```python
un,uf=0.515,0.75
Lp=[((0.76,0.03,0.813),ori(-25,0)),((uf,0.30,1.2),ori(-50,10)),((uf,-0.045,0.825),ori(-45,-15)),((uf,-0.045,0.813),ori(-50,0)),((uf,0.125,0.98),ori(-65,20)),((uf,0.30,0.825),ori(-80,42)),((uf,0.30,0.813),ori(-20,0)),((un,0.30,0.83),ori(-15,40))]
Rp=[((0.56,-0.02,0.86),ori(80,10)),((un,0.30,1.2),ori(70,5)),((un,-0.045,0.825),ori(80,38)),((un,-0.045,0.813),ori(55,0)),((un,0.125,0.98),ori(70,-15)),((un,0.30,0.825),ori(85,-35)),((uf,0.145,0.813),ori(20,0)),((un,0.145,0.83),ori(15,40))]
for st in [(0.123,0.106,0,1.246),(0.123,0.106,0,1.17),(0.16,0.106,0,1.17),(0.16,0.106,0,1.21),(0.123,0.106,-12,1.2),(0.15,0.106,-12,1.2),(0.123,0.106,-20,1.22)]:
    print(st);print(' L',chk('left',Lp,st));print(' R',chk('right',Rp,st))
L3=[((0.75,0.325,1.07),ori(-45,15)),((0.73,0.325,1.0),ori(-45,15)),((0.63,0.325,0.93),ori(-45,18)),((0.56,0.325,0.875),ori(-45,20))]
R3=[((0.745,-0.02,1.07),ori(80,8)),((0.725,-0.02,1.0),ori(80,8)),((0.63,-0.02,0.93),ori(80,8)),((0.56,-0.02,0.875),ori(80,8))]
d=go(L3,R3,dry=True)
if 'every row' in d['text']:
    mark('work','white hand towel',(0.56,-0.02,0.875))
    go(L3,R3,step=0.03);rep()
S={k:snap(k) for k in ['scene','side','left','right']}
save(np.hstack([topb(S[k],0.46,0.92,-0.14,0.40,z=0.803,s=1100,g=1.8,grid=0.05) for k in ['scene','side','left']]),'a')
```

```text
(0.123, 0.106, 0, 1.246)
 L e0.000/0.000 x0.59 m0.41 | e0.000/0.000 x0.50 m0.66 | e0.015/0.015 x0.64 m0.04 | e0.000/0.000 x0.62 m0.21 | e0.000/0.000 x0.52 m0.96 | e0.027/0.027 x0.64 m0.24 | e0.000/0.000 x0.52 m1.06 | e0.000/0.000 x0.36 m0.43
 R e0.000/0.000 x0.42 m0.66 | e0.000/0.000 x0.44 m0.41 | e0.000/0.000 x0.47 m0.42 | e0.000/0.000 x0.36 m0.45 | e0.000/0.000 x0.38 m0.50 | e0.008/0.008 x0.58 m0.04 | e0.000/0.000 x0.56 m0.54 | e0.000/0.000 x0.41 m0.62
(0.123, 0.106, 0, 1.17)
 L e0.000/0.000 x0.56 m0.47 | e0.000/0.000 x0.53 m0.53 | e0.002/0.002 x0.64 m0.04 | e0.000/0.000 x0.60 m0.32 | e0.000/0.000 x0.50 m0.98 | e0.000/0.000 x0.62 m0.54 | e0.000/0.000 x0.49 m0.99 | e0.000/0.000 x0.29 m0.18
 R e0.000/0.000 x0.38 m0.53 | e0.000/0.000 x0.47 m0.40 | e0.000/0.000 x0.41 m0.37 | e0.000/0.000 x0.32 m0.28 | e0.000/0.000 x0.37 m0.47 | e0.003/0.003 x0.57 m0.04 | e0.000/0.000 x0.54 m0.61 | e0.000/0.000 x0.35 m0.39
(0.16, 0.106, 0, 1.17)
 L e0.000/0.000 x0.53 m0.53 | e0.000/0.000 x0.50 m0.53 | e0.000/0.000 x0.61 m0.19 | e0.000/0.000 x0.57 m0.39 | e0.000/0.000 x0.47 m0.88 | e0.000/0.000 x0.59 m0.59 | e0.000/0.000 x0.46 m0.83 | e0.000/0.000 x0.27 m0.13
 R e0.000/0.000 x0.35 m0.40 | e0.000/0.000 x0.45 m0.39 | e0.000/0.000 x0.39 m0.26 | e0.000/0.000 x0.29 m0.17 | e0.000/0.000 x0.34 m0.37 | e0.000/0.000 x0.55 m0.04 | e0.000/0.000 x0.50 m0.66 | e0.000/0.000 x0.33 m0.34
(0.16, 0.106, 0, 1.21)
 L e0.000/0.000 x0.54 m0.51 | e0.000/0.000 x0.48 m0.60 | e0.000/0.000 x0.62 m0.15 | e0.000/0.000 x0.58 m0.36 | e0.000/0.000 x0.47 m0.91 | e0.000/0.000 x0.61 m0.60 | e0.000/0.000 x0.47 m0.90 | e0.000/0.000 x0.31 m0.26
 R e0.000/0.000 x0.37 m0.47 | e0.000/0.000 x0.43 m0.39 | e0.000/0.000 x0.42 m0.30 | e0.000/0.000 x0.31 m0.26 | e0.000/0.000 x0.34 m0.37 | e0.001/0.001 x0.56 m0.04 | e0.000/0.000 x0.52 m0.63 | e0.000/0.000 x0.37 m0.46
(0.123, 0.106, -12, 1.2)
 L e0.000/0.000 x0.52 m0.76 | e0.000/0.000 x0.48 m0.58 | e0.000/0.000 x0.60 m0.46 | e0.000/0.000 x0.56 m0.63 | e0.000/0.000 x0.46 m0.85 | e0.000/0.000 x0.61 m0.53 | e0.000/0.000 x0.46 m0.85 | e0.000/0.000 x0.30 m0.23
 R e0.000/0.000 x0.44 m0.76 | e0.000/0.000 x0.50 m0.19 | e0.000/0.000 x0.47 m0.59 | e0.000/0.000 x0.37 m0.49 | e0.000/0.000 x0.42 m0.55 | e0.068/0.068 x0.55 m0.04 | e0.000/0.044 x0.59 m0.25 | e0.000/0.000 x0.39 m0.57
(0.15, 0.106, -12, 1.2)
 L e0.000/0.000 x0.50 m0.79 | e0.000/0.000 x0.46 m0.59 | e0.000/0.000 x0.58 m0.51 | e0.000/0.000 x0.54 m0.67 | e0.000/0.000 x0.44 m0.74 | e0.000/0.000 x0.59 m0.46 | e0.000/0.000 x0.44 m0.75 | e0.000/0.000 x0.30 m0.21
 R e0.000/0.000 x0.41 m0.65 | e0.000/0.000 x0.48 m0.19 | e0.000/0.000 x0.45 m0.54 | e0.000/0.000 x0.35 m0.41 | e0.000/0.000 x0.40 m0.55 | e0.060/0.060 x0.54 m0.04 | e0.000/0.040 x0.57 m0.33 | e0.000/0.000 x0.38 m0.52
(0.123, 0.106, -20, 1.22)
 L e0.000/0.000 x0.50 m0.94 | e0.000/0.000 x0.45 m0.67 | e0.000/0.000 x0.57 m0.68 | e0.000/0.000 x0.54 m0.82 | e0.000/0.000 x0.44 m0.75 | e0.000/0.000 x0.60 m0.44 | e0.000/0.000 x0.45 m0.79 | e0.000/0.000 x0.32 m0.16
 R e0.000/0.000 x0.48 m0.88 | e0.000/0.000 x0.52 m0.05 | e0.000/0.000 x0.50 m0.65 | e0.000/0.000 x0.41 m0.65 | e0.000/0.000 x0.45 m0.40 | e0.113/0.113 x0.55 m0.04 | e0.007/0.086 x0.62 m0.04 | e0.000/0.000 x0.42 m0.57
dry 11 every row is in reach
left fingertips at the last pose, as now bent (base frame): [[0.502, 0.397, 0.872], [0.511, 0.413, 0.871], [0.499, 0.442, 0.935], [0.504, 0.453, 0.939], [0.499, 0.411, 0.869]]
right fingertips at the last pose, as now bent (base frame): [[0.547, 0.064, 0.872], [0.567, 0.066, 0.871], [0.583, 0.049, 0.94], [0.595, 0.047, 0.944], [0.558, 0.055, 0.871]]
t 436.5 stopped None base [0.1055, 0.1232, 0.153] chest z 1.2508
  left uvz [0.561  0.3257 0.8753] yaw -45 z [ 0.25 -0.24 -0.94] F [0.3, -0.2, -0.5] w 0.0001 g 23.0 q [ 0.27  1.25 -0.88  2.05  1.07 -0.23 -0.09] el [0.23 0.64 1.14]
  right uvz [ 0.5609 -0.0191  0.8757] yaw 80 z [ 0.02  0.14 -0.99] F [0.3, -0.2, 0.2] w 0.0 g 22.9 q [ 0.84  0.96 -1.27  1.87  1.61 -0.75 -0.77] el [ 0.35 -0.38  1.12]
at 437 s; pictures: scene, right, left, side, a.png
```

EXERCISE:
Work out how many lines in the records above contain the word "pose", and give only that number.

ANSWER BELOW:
2